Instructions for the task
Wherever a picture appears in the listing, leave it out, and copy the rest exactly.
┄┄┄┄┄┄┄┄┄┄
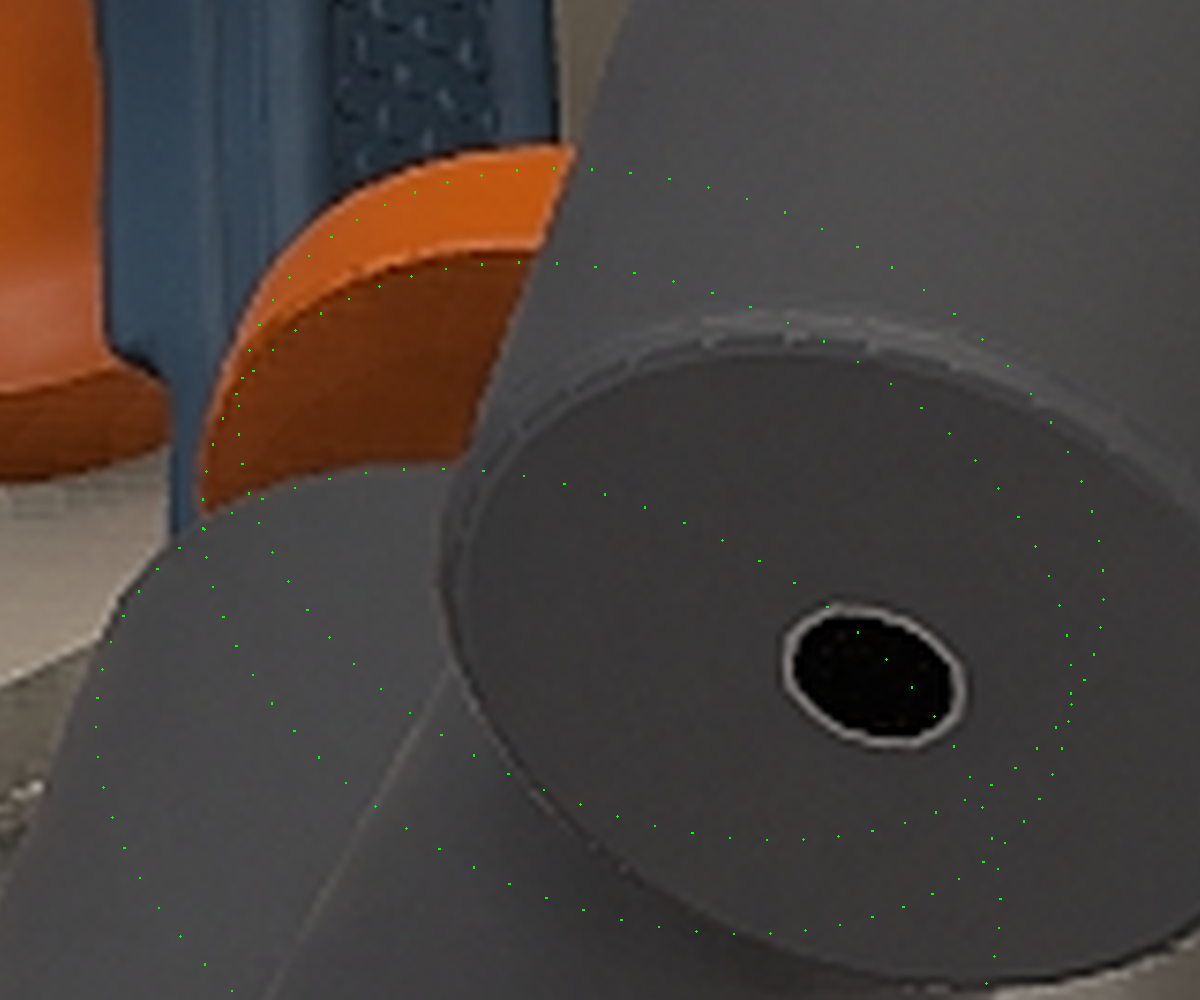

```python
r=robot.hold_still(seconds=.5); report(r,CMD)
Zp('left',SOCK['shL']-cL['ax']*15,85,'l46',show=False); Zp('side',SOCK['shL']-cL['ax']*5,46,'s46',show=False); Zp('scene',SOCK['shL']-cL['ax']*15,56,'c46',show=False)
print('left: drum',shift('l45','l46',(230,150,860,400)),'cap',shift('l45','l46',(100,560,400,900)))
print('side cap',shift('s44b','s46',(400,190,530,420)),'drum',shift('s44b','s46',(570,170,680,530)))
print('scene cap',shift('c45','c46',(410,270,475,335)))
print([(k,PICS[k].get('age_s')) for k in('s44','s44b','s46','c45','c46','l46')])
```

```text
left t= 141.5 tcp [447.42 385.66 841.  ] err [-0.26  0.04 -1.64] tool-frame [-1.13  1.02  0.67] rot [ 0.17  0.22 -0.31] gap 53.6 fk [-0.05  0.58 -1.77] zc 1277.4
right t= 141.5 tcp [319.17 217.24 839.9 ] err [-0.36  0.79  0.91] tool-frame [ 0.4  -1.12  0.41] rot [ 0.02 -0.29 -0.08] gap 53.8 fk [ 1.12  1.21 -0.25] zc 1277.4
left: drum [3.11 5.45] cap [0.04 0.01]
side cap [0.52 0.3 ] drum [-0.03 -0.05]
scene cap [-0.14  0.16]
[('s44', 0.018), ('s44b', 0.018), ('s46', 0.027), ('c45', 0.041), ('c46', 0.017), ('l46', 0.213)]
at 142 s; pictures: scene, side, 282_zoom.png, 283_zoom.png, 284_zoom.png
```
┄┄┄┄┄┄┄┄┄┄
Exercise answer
```python
r=robot.hold_still(seconds=.5); report(r,CMD)
Zp('left',SOCK['shL']-cL['ax']*15,85,'l46',show=False); Zp('side',SOCK['shL']-cL['ax']*5,46,'s46',show=False); Zp('scene',SOCK['shL']-cL['ax']*15,56,'c46',show=False)
print('left: drum',shift('l45','l46',(230,150,860,400)),'cap',shift('l45','l46',(100,560,400,900)))
print('side cap',shift('s44b','s46',(400,190,530,420)),'drum',shift('s44b','s46',(570,170,680,530)))
print('scene cap',shift('c45','c46',(410,270,475,335)))
print([(k,PICS[k].get('age_s')) for k in('s44','s44b','s46','c45','c46','l46')])
```

```text
left t= 141.5 tcp [447.42 385.66 841.  ] err [-0.26  0.04 -1.64] tool-frame [-1.13  1.02  0.67] rot [ 0.17  0.22 -0.31] gap 53.6 fk [-0.05  0.58 -1.77] zc 1277.4
right t= 141.5 tcp [319.17 217.24 839.9 ] err [-0.36  0.79  0.91] tool-frame [ 0.4  -1.12  0.41] rot [ 0.02 -0.29 -0.08] gap 53.8 fk [ 1.12  1.21 -0.25] zc 1277.4
left: drum [3.11 5.45] cap [0.04 0.01]
side cap [0.52 0.3 ] drum [-0.03 -0.05]
scene cap [-0.14  0.16]
[('s44', 0.018), ('s44b', 0.018), ('s46', 0.027), ('c45', 0.041), ('c46', 0.017), ('l46', 0.213)]
at 142 s; pictures: scene, side, 282_zoom.png, 283_zoom.png, 284_zoom.png
```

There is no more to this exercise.